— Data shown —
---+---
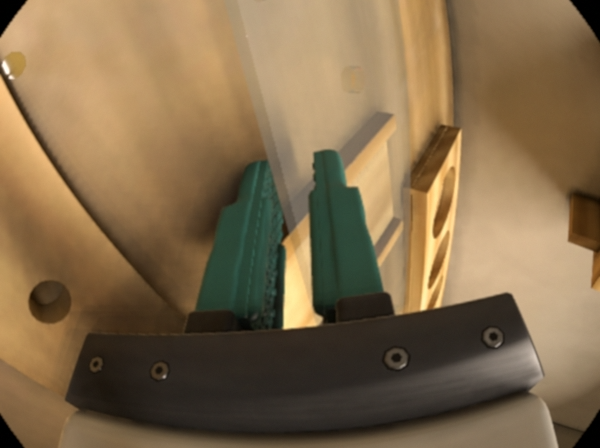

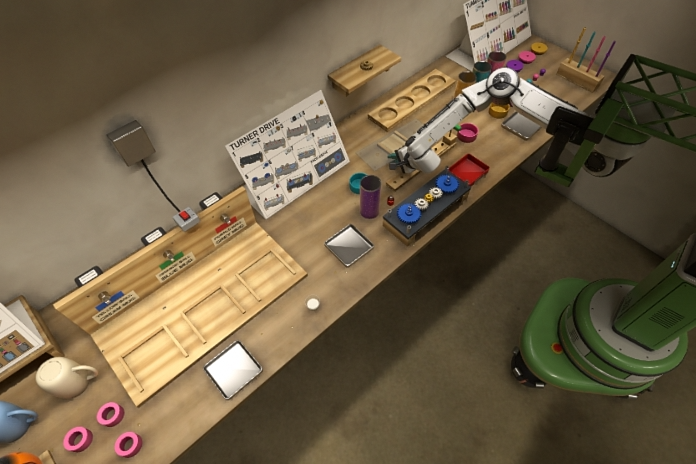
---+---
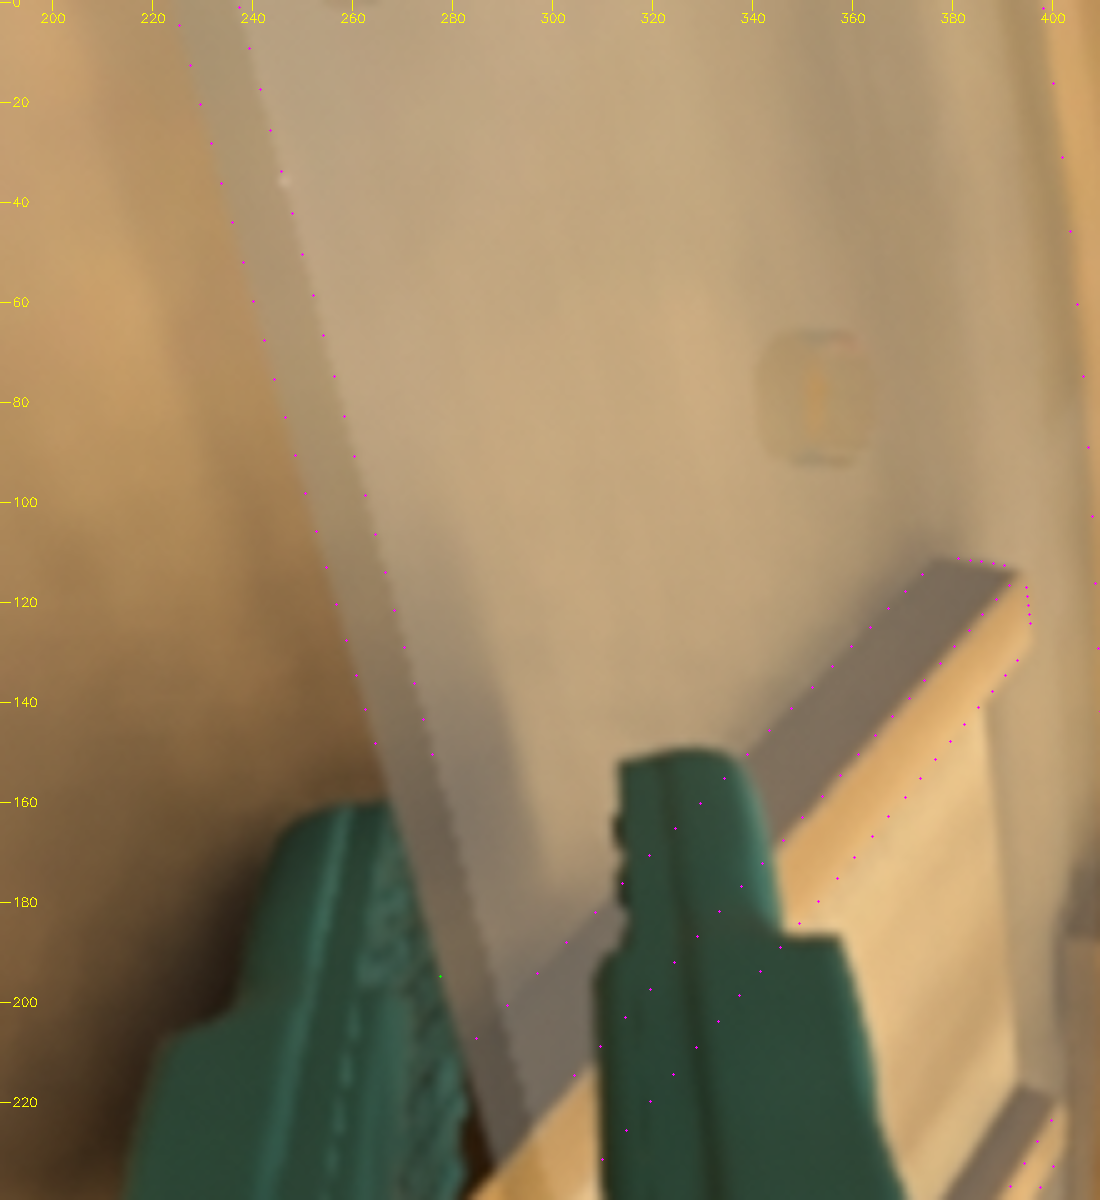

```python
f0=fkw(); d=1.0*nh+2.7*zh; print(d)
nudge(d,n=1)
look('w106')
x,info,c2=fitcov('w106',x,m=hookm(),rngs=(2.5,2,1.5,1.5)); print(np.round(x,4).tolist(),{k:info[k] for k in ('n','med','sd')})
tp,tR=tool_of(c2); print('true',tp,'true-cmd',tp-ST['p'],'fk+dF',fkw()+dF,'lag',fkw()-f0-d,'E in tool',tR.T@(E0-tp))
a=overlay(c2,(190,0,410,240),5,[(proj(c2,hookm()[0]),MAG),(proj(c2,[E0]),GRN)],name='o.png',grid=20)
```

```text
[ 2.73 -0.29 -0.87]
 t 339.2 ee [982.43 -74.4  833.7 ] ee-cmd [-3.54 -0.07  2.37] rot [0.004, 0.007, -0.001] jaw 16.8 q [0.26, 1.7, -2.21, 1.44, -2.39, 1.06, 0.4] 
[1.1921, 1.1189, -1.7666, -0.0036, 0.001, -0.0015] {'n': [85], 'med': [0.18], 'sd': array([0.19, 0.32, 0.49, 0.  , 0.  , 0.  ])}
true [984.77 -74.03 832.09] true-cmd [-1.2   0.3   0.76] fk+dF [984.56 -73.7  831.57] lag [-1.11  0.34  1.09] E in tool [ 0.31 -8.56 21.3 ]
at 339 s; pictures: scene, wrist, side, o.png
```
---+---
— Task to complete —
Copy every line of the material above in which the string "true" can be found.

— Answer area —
tp,tR=tool_of(c2); print('true',tp,'true-cmd',tp-ST['p'],'fk+dF',fkw()+dF,'lag',fkw()-f0-d,'E in tool',tR.T@(E0-tp))
true [984.77 -74.03 832.09] true-cmd [-1.2   0.3   0.76] fk+dF [984.56 -73.7  831.57] lag [-1.11  0.34  1.09] E in tool [ 0.31 -8.56 21.3 ]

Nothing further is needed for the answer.